Уже тогда, еще не говоря об этом с Ромой, я понимала, что ставить это будет он. Потому что он уже в Москве был известен, в университетском театре уже был поставлен его спектакль по Петрушевской. И он у нас во МХАТе что-то сделал с Катей Васильевой по Рощину. Я не видела целиком, видела только кусок. Но это было очень современное, очень какое-то вольное, смелое, другое, непривычное во МХАТе, абсолютно не-ефремовское.
И вот я пошла в министерство к Иванову. Такой начальник… очаровательный человек. «Очаровательный», потому что он мне помог. Прихожу к нему, рассказываю, прошу, молю, чтобы он нам дал полторы тысячи рублей, как сейчас помню, на постановку. Что вы думаете? Дает.
Берем замечательного художника, великолепного Сережу Бархина. Даже к Ефремову не надо было идти, потому что все уже заваривается как что-то экспериментальное, которое будет на Малой сцене. Да, кто главный герой? Саша Калягин.
В пьесе главная героиня рассказывает о некоем своем возлюбленном: он разбивается в начале первого акта. Мы его не видим. А она ждет своего красавца Розарио. А потом прибегает какой-то задрипанный шофер, Альваро, и она говорит: «Боже, вы так похожи на моего Розарио!» И весь парадокс, что предложили не красавца какого-то невероятного, а потрясающего артиста. Сочного, смешного, яркого, мощного, талантливейшего. С Сашей Калягиным мы тогда уже были партнерами по двум или трем спектаклям. А он как раз начинал сниматься в «Механическом пианино» у Михалкова, и весь уже был там, в фильме. У него было полно работы. Но вне плана несколько репетиций мы провели. Было это очень интересно. Потому что это какое-то сочетание вроде бы несочетаемого, и в то же время прекрасного, и огромный смысл в том, что человек любящий, человек влюбленный видит предмет своего обожания прекрасным. Может, это не соответствует действительности, но он видит так.
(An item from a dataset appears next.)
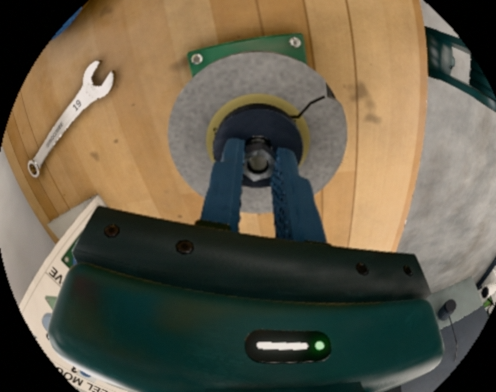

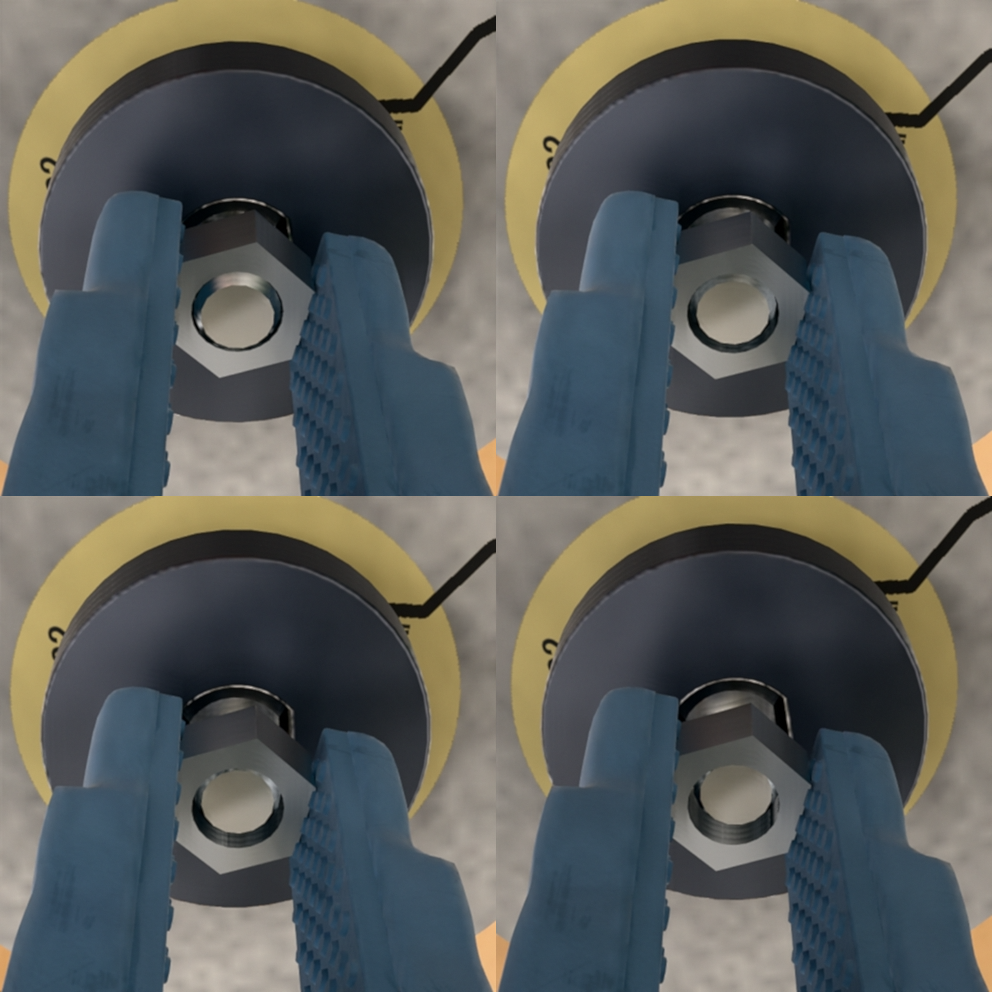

И он преображает любимый образ, даже если его нет рядом.
Вот так все и началось. Мы репетировали на нашей маленькой сцене. Вне плана. Все под знаком вопроса. Потом Саша отошел, возник Петя Смидович. Смешной, характерный, большой. Боксер такой. И очень дурашливый. Молодой, забавный, ну и я была тогда, простите, молодая, поэтому возраст не имел никакого значения. Просто был нужен тип.
Репетировали мы на Малой сцене, а рядом был другой, огромный репетиционный зал, в котором репетировал Ефремов. Там было тихо, нормально, спокойно, по-мхатовски. А в нашем помещении было все по-другому. Тихо на цыпочках приходила помощник режиссера: «В соседнем зале Олег Николаевич. Тише, пожалуйста, у вас такое творится, что мы не можем репетировать. Все прислушиваются: что здесь такое?»
А что тут такое было? Тут было так: «Ируська! – кричал Роман Виктюк. – Побежала через всю сцену как сумасшедшая! И на пол навзничь – шусть! И истерика тут же! Давай больше, больше! Ты понимаешь, что это такое – потерять любимого?» И вот он меня заводил совершенно не мхатовскими, не какими-то привычными, не киношными, не театральными способами, а какими-то провокационными, молодежно-веселочеловеческими.
Я не могла понять, что он хочет. Вернее, я понимала, что он хочет убрать театральность вообще. Навсегда. Он хотел вытащить вот прямо как из пупка эмоции абсолютно какие-то полузвериные. Он хотел убрать мой профессионализм, мое, простите, мастерство. У меня уже было звание, у меня было много ролей в кино и опыт. Он хотел все это убрать, счистить и начать ощущать не актрису, а меня, какую-то мою внутреннюю струну. Мой нерв человеческий. Это было очень трудное знакомство. При этом вдруг он очень тихо начинал разбирать сцену от начала до конца. Очень скрупулезно.
Он – изумительный режиссер. Но имеющий какую-то свою специфику, свою школу. Требующую невероятной пластики, мобильности движений, эмоций, которые должны переплескивать через край, то ввысь, то куда-то вниз. Мне очень нравились эти перепады.
Может быть, вам неинтересно это читать, поскольку сейчас чисто профессиональный разговор. Но вдруг кто-то из актеров почитает, по крайней мере запомнит и услышит. Вот у Ефремова – одна школа. У Виктюка – совершенно другая. Он не разбирает умозрительно. Требует только чистых страстей. А потом, когда эмоции тебя переполняют, он дает осознание головой. А позже наступает совершенно другой период. Как-то так память срабатывает, что потом стоит только подумать, и весь тот комок ощущений, который он у меня на репетиции требовал, выходит мгновенно наружу. Это уже мастерство, и это уже опыт, и это уже то, что называется – «ты в материале».